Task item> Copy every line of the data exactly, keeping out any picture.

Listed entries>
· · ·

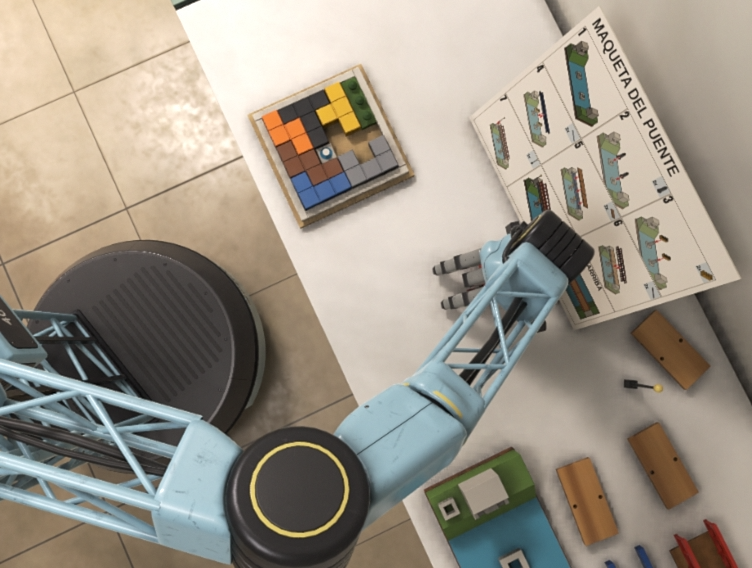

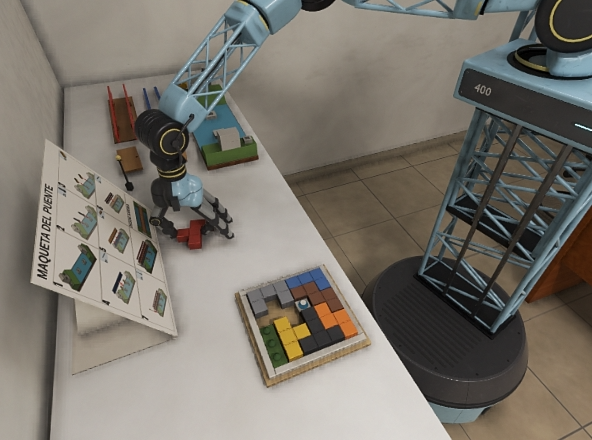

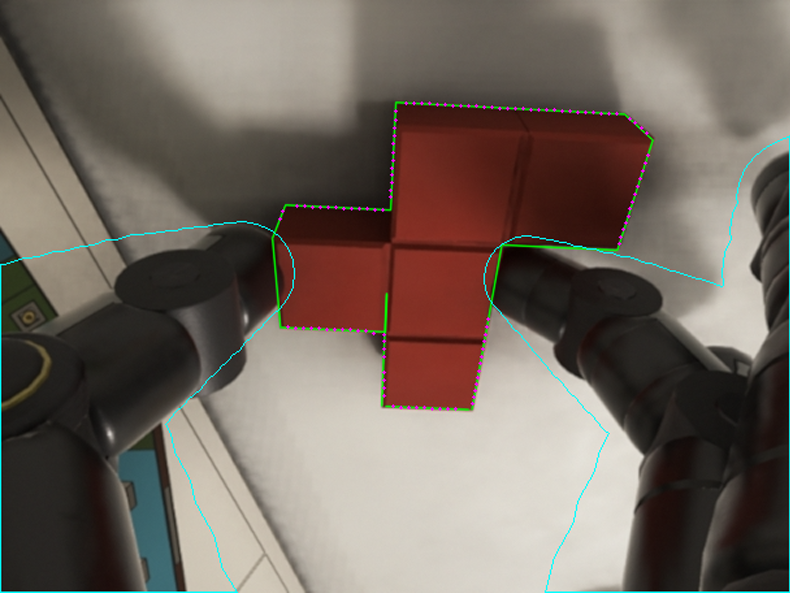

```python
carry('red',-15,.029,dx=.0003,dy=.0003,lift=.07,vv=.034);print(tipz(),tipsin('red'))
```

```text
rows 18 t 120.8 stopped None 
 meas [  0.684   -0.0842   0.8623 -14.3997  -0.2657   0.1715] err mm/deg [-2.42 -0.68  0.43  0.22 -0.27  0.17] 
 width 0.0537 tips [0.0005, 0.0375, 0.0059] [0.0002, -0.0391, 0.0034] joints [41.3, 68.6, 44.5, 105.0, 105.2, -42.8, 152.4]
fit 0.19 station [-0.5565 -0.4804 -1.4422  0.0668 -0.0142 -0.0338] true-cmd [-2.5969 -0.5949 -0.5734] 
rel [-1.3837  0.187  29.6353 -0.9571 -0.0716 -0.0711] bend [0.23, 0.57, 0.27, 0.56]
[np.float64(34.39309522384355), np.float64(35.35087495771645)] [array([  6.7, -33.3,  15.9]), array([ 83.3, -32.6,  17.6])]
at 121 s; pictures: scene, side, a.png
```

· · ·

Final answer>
```python
carry('red',-15,.029,dx=.0003,dy=.0003,lift=.07,vv=.034);print(tipz(),tipsin('red'))
```

```text
rows 18 t 120.8 stopped None 
 meas [  0.684   -0.0842   0.8623 -14.3997  -0.2657   0.1715] err mm/deg [-2.42 -0.68  0.43  0.22 -0.27  0.17] 
 width 0.0537 tips [0.0005, 0.0375, 0.0059] [0.0002, -0.0391, 0.0034] joints [41.3, 68.6, 44.5, 105.0, 105.2, -42.8, 152.4]
fit 0.19 station [-0.5565 -0.4804 -1.4422  0.0668 -0.0142 -0.0338] true-cmd [-2.5969 -0.5949 -0.5734] 
rel [-1.3837  0.187  29.6353 -0.9571 -0.0716 -0.0711] bend [0.23, 0.57, 0.27, 0.56]
[np.float64(34.39309522384355), np.float64(35.35087495771645)] [array([  6.7, -33.3,  15.9]), array([ 83.3, -32.6,  17.6])]
at 121 s; pictures: scene, side, a.png
```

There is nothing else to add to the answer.